The proposed abolition of primary care trusts
and the requirement that, in due course, all NHS trusts must
convert to or become part of a foundation trust will inevitably
mean that the use of NHS contracts will diminish.
NHS contracts came into being in 1990 upon the
introduction of the internal market and the fragmentation of the
NHS into a number of separate legal entities.
Section 9(1) of the National Health Service
Act 2006 defines an NHS contract as an arrangement under which one
health service body arranges for the provision to it by another
health service body of goods or services which it reasonably
requires for the purposes of its functions.
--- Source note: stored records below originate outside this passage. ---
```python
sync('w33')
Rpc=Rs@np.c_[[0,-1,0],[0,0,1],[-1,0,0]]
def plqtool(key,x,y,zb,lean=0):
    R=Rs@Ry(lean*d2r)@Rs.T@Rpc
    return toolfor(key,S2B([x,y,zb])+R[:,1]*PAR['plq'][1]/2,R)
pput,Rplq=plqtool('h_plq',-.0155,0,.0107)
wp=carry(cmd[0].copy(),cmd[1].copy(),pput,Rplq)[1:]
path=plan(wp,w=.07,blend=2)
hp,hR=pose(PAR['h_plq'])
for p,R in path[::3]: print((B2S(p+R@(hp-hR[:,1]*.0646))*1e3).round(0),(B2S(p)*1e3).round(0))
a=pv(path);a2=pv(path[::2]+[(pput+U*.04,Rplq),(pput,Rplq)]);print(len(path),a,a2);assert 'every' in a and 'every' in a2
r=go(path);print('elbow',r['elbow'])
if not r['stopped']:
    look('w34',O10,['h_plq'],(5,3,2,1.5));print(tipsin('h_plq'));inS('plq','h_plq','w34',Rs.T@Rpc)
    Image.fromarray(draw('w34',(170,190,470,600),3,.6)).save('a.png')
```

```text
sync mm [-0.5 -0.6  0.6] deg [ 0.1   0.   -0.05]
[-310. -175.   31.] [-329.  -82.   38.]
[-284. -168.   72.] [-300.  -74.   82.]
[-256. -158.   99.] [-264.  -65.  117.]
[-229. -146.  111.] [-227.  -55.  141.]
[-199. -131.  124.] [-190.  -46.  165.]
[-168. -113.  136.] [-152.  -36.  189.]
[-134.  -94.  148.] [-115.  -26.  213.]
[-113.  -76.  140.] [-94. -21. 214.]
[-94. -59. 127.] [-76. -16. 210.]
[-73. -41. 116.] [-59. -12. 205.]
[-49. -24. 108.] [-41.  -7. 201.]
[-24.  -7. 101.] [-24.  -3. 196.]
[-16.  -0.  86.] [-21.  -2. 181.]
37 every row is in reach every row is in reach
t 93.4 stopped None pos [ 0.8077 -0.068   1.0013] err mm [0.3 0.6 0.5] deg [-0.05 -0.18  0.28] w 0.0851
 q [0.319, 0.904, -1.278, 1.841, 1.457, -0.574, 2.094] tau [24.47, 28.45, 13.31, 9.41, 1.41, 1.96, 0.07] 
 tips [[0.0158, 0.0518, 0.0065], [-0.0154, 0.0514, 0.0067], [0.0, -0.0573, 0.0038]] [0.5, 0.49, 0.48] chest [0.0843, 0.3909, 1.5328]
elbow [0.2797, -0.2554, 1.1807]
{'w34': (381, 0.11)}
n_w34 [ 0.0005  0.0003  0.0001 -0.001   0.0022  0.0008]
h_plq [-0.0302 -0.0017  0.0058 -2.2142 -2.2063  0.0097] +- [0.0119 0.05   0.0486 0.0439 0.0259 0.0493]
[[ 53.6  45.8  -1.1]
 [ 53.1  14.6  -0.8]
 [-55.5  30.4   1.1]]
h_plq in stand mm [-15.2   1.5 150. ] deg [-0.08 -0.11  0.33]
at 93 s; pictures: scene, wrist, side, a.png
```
Health service bodies
include strategic health authorities, primary care trusts and
special health authorities but does not include foundation trusts.
Under various regulations holders of GMS, PMS GDS and PDS contracts
may also elect (if they so wish) to be treated as health service
Section 9(5) of the 2006 Act states that an
NHS contract must not be regarded for any purposes as giving rise
to contractual rights or liabilities. In other words
notwithstanding its name, an NHS contract is not a legal
contract. If a dispute arises in respect of an NHS contract
either party may refer the matter to the Secretary of State for
Clearly, the rationale behind the introduction
of NHS contracts was to avoid litigation in the courts between one
part of the NHS and another.
The abolition of primary care trusts and the
conversion of NHS trusts into foundation trusts is likely to result
in the following:
- more and more contractual arrangements will
be enforceable in the courts
- service level agreements become more complex,
structured and legalistic as a result of disputes being settled in
a court of law, applying general contractual principles
- an increased use of mediation and arbitration
provisions within such contracts. Indeed, many standard form DH
contracts already include compulsory clauses introducing
arbitration in the place of the court
Given that NHS trusts will in due course be
converting into foundation trusts, contracts which at the moment
start out as NHS contracts become of uncertain effect upon
conversion of the relevant NHS trust into a foundation trust.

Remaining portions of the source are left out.